Soren's counsel Kapil Sibal told the SC that the Enforcement Directorate will now seek further time for its response in the new petition, causing an additional delay.
Hemant Soren. The Supreme Court is in the background.

New Delhi: On a day when the Supreme Court granted Delhi chief minister Arvind Kejriwal interim bail, it disposed of former Jharkhand chief minister Hemant Soren’s plea challenging his arrest by the Enforcement Directorate as “infructuous”.

A bench of Justices Sanjiv Khanna and Dipankar Datta, who coincidentally heard Kejriwal’s case as well, said that the case is infructuous as the Jharkhand high court has dismissed Soren’s petition seeking the same relief.

Soren had filed the petition with the Supreme Court citing the fact that the high court had delayed the order despite arguments concluding on February 29, LiveLaw has reported.

The high court delivered the judgment – unfavourable to Soren – on May 3, only after the Supreme Court issued notice on the former chief minister’s petition on April 29.

Soren then filed a special leave petition challenging the high court’s judgement.

The bench said that Soren would have to raise contentions in the second petition next week.
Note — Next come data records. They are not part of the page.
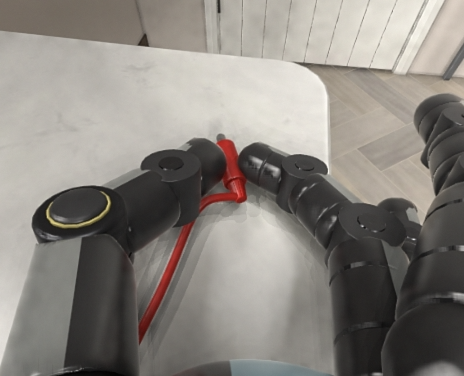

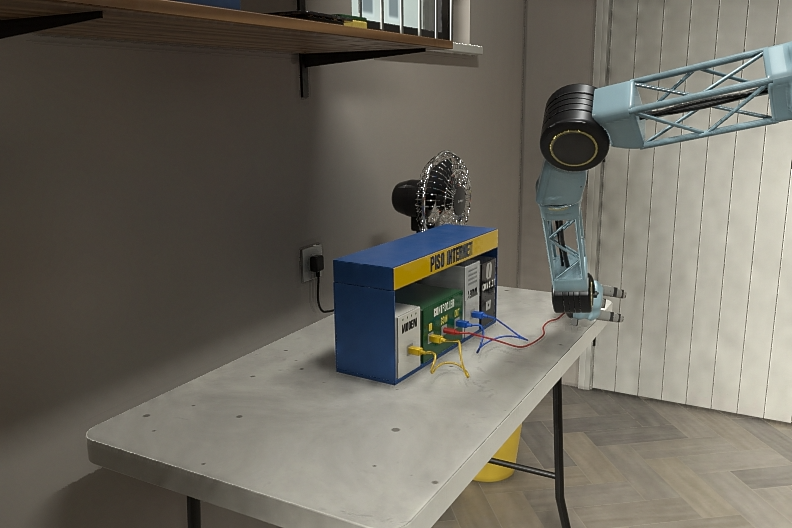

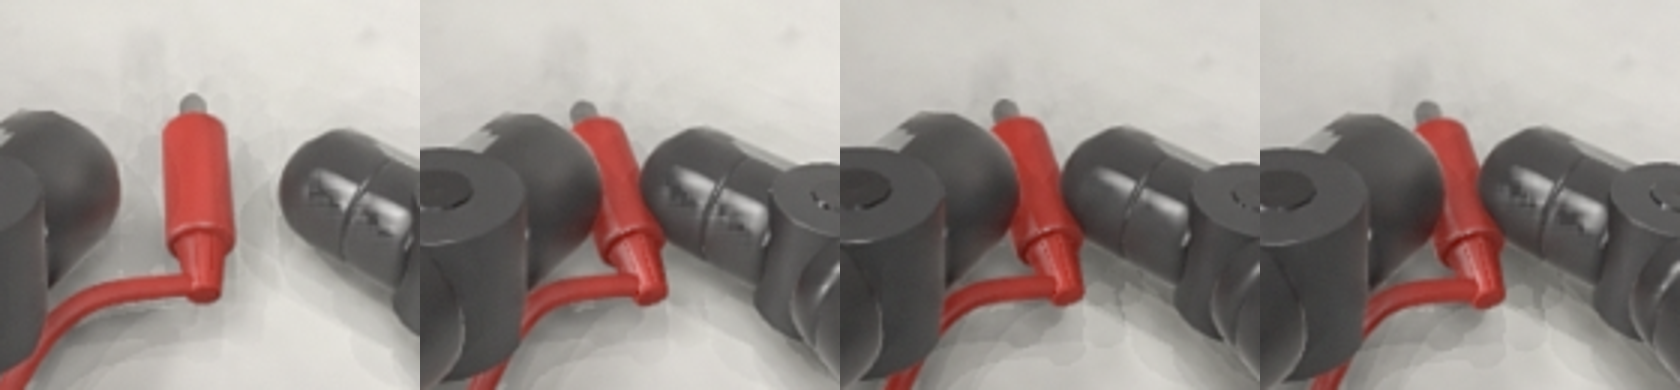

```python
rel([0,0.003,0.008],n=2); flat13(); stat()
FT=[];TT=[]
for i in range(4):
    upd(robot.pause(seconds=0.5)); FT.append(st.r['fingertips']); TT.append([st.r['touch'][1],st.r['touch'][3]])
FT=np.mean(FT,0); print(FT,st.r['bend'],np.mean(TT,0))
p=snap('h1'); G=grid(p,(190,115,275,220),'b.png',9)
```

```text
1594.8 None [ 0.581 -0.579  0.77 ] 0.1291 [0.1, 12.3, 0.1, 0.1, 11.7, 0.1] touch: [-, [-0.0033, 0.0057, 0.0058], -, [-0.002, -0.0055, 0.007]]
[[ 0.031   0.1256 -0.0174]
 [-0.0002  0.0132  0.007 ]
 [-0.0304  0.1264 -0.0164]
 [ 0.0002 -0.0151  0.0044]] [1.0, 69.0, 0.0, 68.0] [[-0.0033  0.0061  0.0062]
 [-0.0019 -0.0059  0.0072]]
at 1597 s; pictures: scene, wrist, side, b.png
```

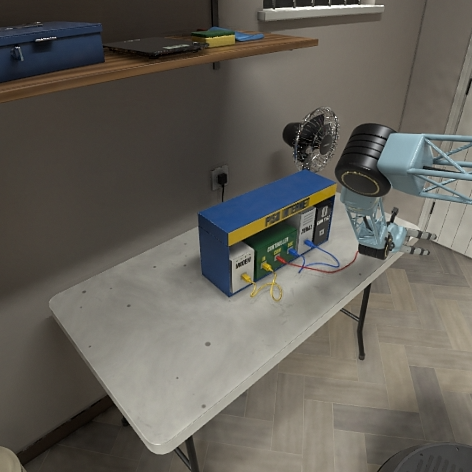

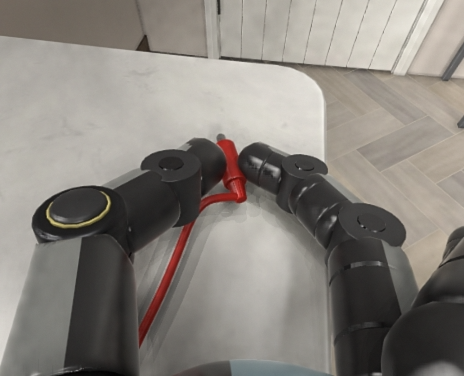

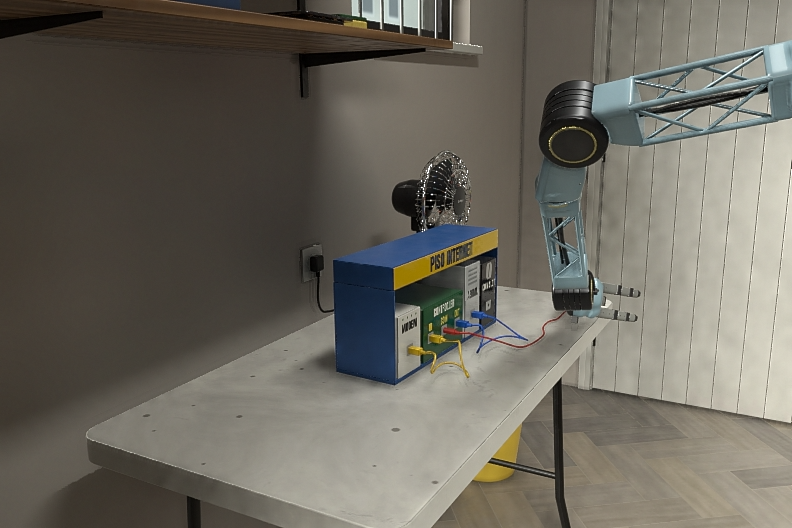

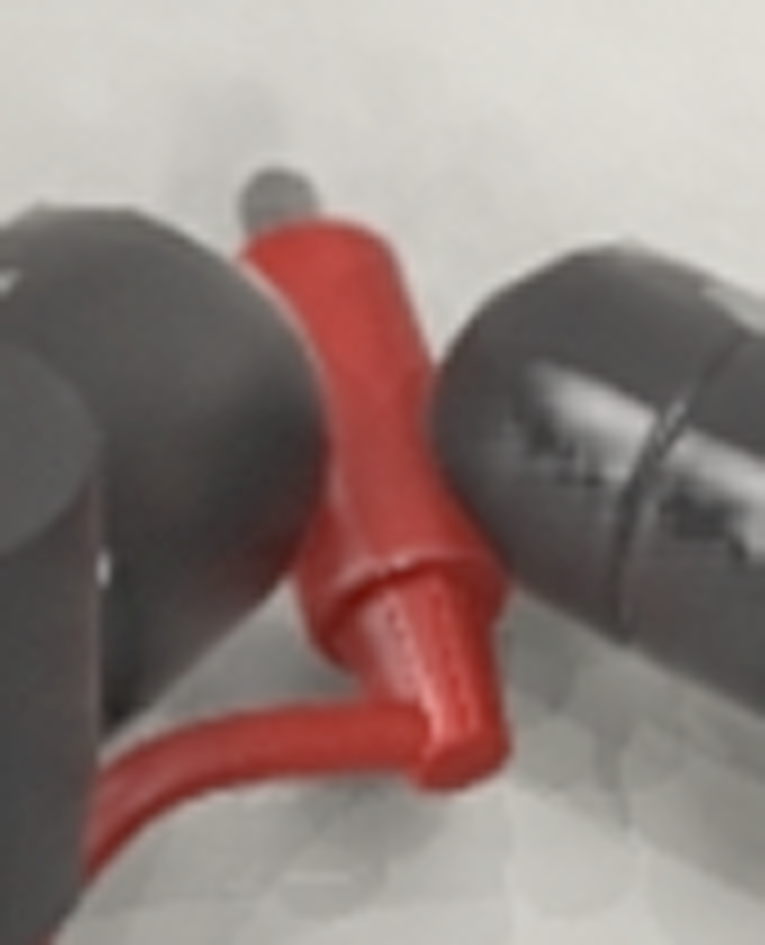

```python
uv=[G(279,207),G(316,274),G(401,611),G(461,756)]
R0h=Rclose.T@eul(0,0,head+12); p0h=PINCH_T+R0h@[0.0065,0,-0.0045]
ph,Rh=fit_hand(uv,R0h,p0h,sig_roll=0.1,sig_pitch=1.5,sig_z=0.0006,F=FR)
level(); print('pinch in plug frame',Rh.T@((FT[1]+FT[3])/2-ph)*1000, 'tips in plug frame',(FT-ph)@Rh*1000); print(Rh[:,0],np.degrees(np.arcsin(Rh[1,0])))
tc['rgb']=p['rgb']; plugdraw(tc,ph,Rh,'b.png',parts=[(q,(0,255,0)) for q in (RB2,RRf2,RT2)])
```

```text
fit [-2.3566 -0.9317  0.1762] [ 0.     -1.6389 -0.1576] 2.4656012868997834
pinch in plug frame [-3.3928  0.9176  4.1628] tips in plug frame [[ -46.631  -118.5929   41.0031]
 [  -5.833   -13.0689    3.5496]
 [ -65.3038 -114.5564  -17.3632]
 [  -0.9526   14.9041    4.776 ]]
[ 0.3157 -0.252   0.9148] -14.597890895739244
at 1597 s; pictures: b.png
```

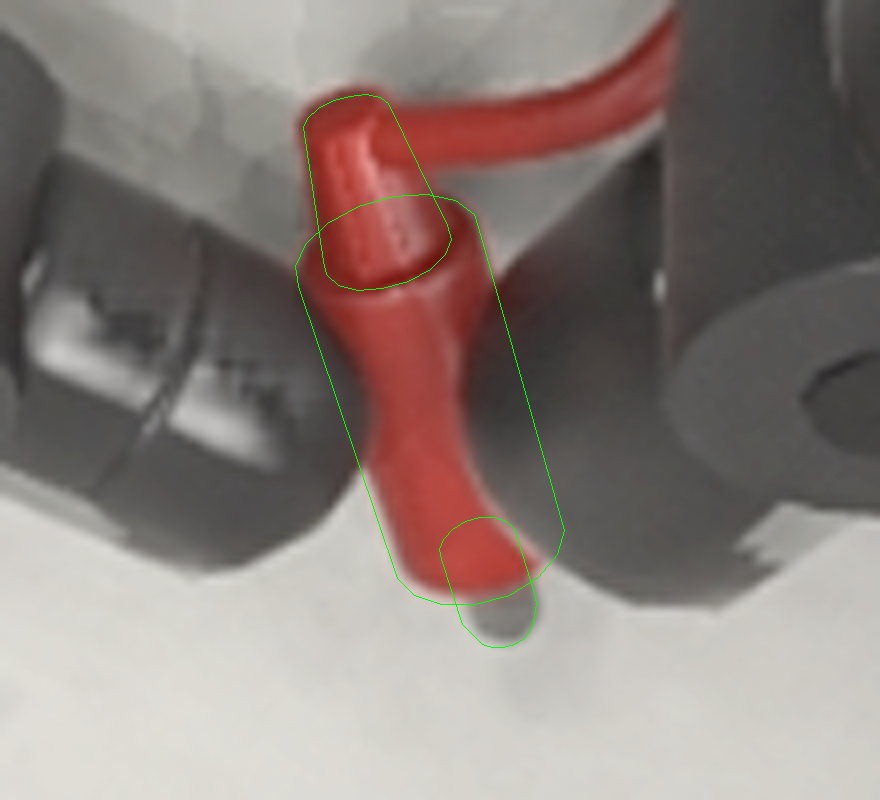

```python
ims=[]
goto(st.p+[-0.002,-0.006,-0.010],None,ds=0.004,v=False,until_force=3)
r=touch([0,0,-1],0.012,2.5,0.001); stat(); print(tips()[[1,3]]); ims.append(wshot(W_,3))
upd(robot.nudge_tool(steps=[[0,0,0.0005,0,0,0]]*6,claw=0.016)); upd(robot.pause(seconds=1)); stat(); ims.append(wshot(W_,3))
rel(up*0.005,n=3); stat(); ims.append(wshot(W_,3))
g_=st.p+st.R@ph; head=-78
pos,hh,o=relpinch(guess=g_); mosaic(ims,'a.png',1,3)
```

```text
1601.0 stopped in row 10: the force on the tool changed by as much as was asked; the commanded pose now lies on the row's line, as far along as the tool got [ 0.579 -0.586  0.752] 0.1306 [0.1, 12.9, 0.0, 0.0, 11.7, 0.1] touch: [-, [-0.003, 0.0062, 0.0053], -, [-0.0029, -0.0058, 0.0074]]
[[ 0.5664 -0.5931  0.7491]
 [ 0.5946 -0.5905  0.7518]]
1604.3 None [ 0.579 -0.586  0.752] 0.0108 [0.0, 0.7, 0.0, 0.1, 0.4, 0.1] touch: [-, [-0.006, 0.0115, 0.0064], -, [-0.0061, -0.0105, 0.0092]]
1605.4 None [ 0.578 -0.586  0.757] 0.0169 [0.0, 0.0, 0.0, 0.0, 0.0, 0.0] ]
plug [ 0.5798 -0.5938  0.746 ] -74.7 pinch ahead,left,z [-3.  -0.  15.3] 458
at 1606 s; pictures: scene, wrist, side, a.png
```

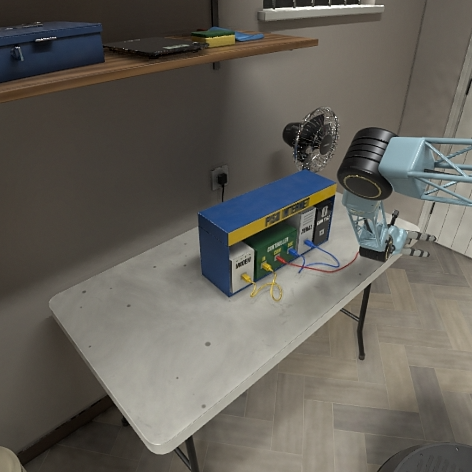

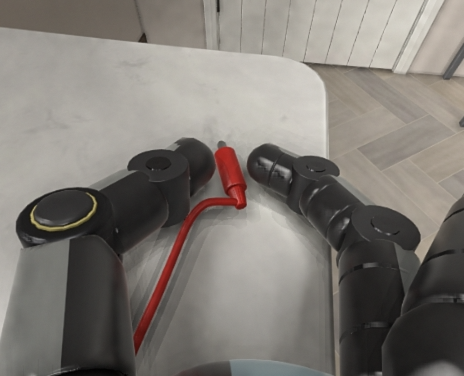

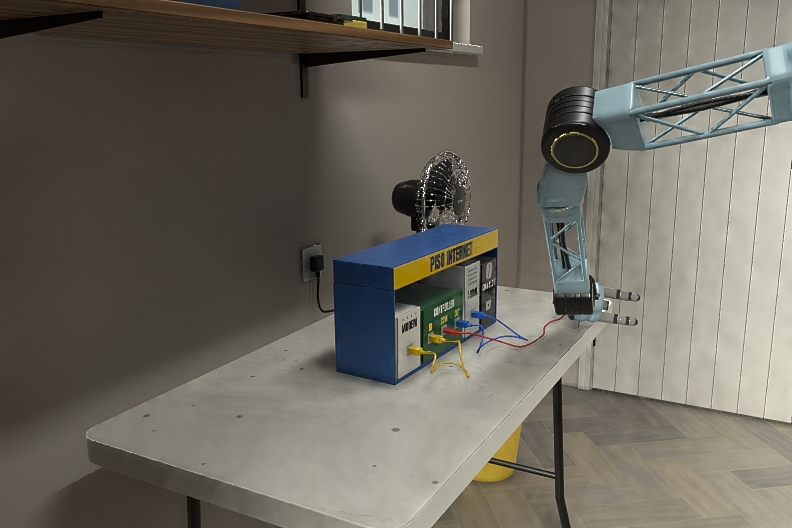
LiveLaw’s report notes that the senior advocate Kapil Sibal then argued that the Enforcement Directorate will then seek further time for its response in the new petition, causing an additional delay.

“I have a right as a citizen to be dealt with fairly by the HC…I remember telling your Lordships that this will happen if I am sent to HC, it has happened,” Sibal said.

The bench did not relent.

Soren, like Kejriwal, had been a sitting chief minister when the ED arrested him in an alleged land scam case on January 31 this year. Unlike Kejriwal, Soren had resigned hours before his arrest.

The two arrests of opposition party chiefs have been critiqued nationally and internationally as a significant marker in India’s declining democracy scores.